I. During and after the term of employment hereunder, the Executive
will not remove from the Employer's premises any documents, records, files,
notebooks, correspondence, reports, video or audio recordings, computer
printouts, computer programs, computer software, price lists, microfilm,
drawings or other similar documents containing Confidential Information,
including copies thereof, whether prepared by him or others, except as his duty
shall require, and in such cases, will promptly return such items to the
Employer. Upon termination of his employment with the Employer, all such items
including summaries or copies thereof, then in the Executive's possession, shall
be returned to the Employer immediately.
J. The Executive recognizes and agrees that all ideas, inventions,
patents, copyrights, copyright designs, trade secrets, trademarks, processes,
discoveries, enhancements, software, source code, catalogues, prints, business
applications, plans, writings, and other developments or improvements and all
other intellectual property and proprietary rights and any derivative work based
thereon (the "Inventions") made, conceived, or completed by the Executive, alone
or with others, during the term of his employment, whether or not during working
hours, that are within the scope of the Employer's business operations or that
relate to any of the Employer's work or projects (including any and all
inventions based wholly or in part upon ideas conceived during the Executive's
employment with the Employer), are the sole and exclusive property of the
Employer. The Executive further agrees that (1) he will promptly disclose all
Inventions to the Employer and hereby assigns to the Employer all present and
future rights he has or may have in those Inventions, including without
limitation those relating to patent, copyright, trademark or trade secrets; and
(2) all of the Inventions eligible under the copyright laws are "work made for
hire." At the request of the Employer, the Executive will do all things deemed
by the Employer to be reasonably necessary to perfect title to the Inventions in
the Employer and to assist in obtaining for the Employer such patents,
copyrights or other protection as may be provided under law and desired by the
Employer, including but not limited to executing and signing any and all
relevant applications, assignments or other instruments. Notwithstanding the
foregoing, the Employer hereby notifies the Executive that the provisions of
this Paragraph 9 shall not apply to any Inventions for which no equipment,
supplies, facility or trade secret information of the Employer was used and
which were developed entirely on the Executive's own time, unless (1) the
Invention relates (i) to the business of the Employer, or (ii) to actual or
demonstrably anticipated research or development of the Employer, or (2) the
Invention results from any work performed by the Executive for the Employer.

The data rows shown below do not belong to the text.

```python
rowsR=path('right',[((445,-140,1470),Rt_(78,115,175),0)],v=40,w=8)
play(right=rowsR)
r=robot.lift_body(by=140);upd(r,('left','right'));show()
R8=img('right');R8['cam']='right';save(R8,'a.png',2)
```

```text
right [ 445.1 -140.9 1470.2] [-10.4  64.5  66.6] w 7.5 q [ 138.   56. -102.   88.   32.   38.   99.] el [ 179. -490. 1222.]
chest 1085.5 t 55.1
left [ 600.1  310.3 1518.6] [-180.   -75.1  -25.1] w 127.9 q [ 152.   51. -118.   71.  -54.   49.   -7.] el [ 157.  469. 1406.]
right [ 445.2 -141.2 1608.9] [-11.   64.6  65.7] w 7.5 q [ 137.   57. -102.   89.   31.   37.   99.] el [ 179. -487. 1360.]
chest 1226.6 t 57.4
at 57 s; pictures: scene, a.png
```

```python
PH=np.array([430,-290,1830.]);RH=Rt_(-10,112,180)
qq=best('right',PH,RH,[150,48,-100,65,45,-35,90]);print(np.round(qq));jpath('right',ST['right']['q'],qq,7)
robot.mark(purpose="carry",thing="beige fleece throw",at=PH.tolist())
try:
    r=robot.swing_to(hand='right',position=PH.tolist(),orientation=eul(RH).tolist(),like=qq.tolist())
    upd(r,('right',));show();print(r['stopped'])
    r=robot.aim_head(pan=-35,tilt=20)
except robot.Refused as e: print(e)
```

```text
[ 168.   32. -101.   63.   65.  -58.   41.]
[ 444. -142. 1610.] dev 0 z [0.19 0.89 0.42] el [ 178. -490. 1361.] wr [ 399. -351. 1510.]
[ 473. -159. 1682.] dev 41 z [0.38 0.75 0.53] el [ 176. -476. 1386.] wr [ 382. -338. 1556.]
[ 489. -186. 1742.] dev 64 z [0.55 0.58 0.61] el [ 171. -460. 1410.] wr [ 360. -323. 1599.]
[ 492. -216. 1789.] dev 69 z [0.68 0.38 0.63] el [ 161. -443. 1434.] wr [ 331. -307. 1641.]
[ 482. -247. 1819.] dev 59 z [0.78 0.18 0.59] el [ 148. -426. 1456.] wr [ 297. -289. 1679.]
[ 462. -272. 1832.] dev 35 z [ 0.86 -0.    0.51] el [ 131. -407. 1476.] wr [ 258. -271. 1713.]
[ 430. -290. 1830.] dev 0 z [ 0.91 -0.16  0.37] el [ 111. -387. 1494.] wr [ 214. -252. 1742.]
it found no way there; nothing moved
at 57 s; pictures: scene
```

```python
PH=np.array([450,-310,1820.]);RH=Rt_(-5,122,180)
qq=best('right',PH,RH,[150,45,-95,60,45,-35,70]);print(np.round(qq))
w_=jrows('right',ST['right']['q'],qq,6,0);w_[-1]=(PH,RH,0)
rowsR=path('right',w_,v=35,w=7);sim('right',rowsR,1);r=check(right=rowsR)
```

K. The Executive acknowledges and agrees that all customer lists,
supplier lists, and customer and supplier information, including, without
limitation, addresses and telephone numbers, are and shall remain the exclusive
property of the Employer, regardless of whether such information was developed,
purchased, acquired, or otherwise obtained by the Employer or the Executive. The
Executive also agrees to furnish to the Employer on demand at any time during
the term of this Agreement, and upon the termination of this Agreement, any
Page 13 MetaSolv Confidential Information
other records, notes, computer printouts, computer programs, computer software,
price lists, microfilm, or any other documents related to the Employer's
business, including originals and copies thereof. The Executive recognizes and
agrees that he has no expectation of privacy with respect to the Employer's
telecommunications, networking or information processing systems (including,
without limitation, stored computer files, email messages and voice messages)
and that the Executive's activity and any files or messages on or using any of
those systems may be monitored at any time without notice.
L. The Executive acknowledges that he may become aware of "material"
nonpublic information relating to customers whose stock is publicly traded. The
Executive acknowledges that he is prohibited by law as well as by Employer
policy from trading in the shares of such customers while in possession of such
information or directly or indirectly disclosing such information to any other
persons so that they may trade in these shares. For purposes of this Paragraph
L, "material" information may include any information, positive or negative,
which might be of significance to an investor in determining whether to
purchase, sell or hold the stock of publicly traded customers. Information may
be significant for this purpose even if it would not alone determine the
investor's decision. Examples include a potential business acquisition, internal
financial information that departs in any way from what the market would expect,
the acquisition or loss of a major contract, or an important financing
transaction.
M. The Employer does not wish to incorporate any unlicensed or
unauthorized material into its products or services or those of its affiliates.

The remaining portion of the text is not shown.